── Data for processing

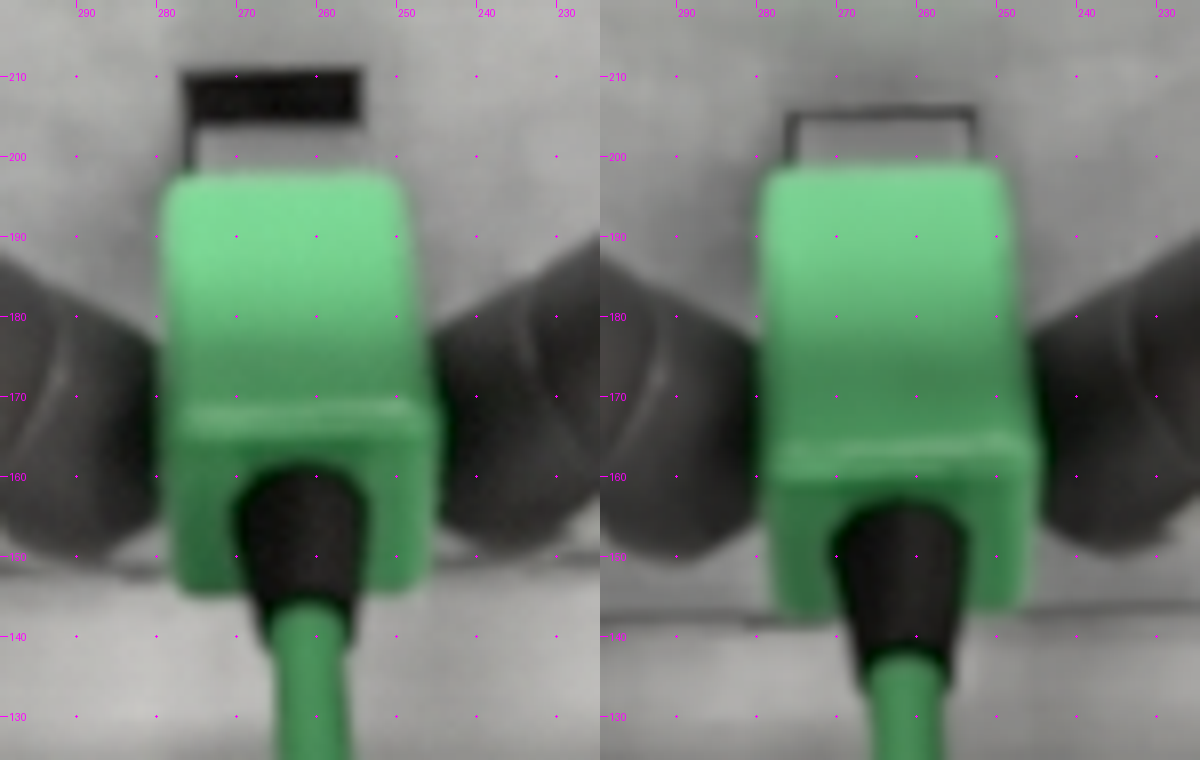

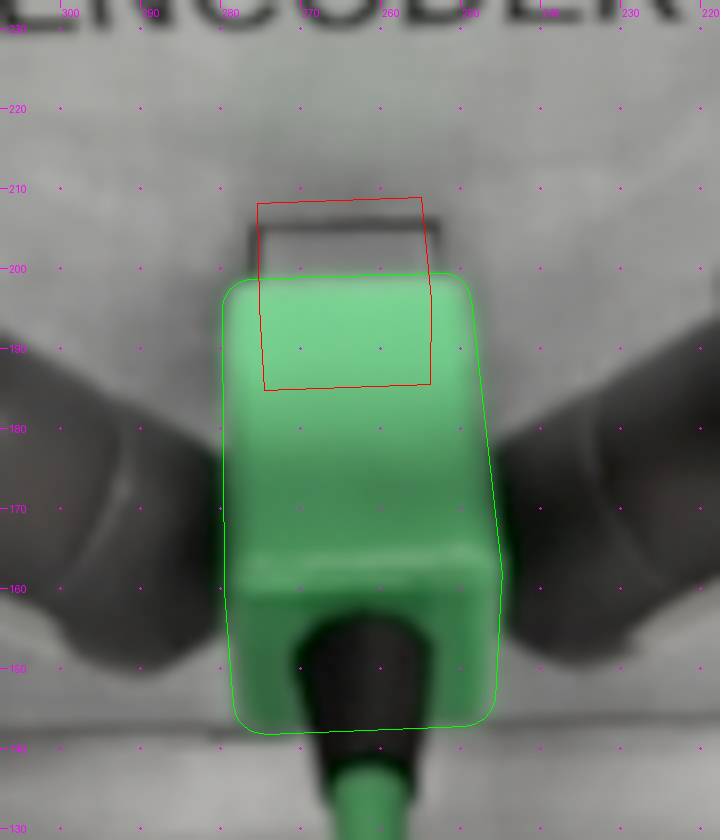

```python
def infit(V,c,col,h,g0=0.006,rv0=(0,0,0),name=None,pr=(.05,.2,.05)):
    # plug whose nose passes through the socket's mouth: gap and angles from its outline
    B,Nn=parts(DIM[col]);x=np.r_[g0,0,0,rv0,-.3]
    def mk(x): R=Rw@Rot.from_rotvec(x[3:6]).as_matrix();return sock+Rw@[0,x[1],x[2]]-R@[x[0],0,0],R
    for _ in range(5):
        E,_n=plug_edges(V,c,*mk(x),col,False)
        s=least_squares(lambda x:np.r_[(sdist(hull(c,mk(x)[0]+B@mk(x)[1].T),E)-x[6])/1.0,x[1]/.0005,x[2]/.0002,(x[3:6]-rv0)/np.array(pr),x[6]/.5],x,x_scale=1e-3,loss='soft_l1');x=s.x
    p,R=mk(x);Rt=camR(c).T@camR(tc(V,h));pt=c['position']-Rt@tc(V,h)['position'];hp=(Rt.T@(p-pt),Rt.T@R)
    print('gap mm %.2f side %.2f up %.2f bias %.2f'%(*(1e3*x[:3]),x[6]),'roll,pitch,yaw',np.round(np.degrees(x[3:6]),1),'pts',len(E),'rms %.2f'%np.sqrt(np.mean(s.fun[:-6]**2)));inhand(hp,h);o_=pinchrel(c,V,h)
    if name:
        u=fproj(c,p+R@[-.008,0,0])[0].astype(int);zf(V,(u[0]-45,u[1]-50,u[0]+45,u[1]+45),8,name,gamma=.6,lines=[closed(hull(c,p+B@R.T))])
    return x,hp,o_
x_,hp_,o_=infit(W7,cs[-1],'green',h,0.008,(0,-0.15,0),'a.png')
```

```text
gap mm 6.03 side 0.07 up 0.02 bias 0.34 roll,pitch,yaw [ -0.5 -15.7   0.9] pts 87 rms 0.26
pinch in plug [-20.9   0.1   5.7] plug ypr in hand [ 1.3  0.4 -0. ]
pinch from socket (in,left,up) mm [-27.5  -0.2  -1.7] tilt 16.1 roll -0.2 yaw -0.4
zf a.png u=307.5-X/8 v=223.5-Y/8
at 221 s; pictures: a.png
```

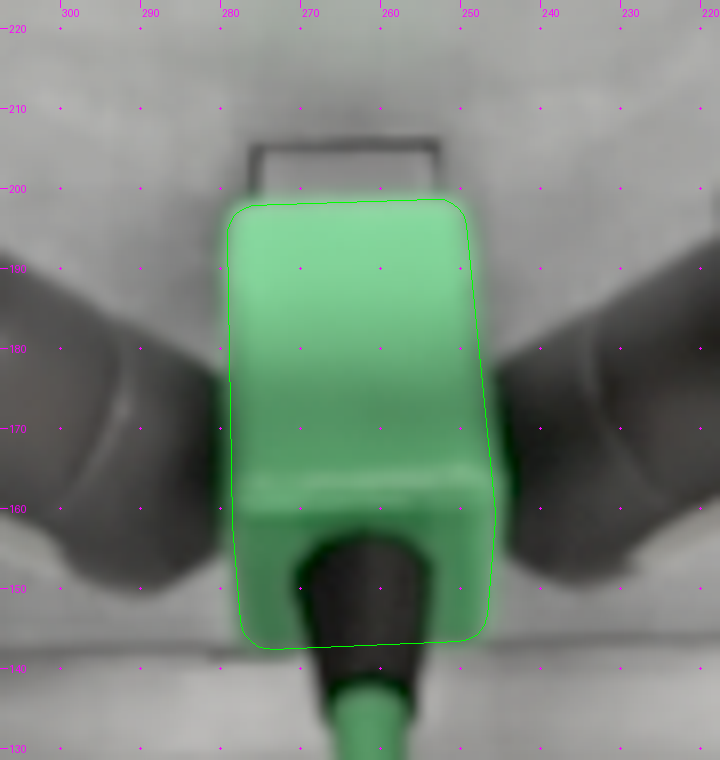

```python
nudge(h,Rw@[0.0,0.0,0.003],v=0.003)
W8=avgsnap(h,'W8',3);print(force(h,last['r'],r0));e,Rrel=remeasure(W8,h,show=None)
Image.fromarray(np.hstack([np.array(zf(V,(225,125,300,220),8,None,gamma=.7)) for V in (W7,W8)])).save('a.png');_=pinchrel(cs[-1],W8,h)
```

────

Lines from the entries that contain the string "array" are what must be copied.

        s=least_squares(lambda x:np.r_[(sdist(hull(c,mk(x)[0]+B@mk(x)[1].T),E)-x[6])/1.0,x[1]/.0005,x[2]/.0002,(x[3:6]-rv0)/np.array(pr),x[6]/.5],x,x_scale=1e-3,loss='soft_l1');x=s.x
Image.fromarray(np.hstack([np.array(zf(V,(225,125,300,220),8,None,gamma=.7)) for V in (W7,W8)])).save('a.png');_=pinchrel(cs[-1],W8,h)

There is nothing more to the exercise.